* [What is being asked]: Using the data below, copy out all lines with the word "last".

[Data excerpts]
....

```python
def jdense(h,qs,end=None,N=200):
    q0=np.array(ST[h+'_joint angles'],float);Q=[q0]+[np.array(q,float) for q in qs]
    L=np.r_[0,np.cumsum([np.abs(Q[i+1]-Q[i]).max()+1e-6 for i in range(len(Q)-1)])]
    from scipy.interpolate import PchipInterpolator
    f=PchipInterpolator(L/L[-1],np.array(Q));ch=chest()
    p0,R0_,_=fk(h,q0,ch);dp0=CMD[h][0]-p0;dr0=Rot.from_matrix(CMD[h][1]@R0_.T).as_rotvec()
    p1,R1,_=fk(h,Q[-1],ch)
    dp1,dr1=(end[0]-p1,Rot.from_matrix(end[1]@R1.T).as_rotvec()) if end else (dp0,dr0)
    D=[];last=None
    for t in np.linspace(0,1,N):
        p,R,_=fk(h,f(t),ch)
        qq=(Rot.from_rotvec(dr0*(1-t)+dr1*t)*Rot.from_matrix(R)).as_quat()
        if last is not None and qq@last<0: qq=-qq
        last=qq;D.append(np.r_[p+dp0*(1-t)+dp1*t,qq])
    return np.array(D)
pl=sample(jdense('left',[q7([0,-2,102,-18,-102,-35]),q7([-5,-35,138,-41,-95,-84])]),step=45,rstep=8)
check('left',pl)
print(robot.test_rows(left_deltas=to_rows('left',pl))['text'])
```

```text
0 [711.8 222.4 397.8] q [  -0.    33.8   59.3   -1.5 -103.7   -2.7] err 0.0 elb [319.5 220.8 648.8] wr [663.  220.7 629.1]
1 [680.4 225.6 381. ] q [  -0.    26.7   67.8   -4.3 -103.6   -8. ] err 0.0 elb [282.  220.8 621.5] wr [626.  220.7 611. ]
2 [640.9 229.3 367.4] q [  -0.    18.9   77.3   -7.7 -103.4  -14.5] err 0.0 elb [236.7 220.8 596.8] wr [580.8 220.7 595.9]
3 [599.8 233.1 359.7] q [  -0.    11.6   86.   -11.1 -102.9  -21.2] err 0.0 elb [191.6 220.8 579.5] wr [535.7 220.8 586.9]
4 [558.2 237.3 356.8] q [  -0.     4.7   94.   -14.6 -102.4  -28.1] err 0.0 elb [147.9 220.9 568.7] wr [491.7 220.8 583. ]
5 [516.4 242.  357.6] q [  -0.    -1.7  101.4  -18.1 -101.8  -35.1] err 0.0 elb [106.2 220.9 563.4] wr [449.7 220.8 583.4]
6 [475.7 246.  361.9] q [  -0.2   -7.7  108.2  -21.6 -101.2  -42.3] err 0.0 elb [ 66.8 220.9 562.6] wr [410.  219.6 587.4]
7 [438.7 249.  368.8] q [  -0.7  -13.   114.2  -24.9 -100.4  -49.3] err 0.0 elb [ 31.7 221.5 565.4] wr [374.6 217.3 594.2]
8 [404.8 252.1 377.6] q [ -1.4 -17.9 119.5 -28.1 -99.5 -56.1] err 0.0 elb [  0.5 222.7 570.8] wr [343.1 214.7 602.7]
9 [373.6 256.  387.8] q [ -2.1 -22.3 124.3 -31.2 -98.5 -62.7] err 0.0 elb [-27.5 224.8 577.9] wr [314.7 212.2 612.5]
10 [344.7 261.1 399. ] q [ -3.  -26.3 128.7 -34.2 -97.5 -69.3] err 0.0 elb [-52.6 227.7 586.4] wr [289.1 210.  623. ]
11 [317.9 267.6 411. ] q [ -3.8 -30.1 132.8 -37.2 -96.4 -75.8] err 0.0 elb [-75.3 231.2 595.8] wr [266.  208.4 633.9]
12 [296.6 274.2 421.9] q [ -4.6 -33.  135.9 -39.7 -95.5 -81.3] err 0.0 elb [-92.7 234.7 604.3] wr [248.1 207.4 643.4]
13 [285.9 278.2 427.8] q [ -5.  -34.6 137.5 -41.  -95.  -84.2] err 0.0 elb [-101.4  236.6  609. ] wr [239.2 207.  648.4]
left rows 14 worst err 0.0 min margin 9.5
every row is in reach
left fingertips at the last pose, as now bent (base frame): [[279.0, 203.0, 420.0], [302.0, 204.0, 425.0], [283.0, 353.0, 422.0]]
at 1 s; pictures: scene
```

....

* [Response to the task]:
    D=[];last=None
        if last is not None and qq@last<0: qq=-qq
        last=qq;D.append(np.r_[p+dp0*(1-t)+dp1*t,qq])
left fingertips at the last pose, as now bent (base frame): [[279.0, 203.0, 420.0], [302.0, 204.0, 425.0], [283.0, 353.0, 422.0]]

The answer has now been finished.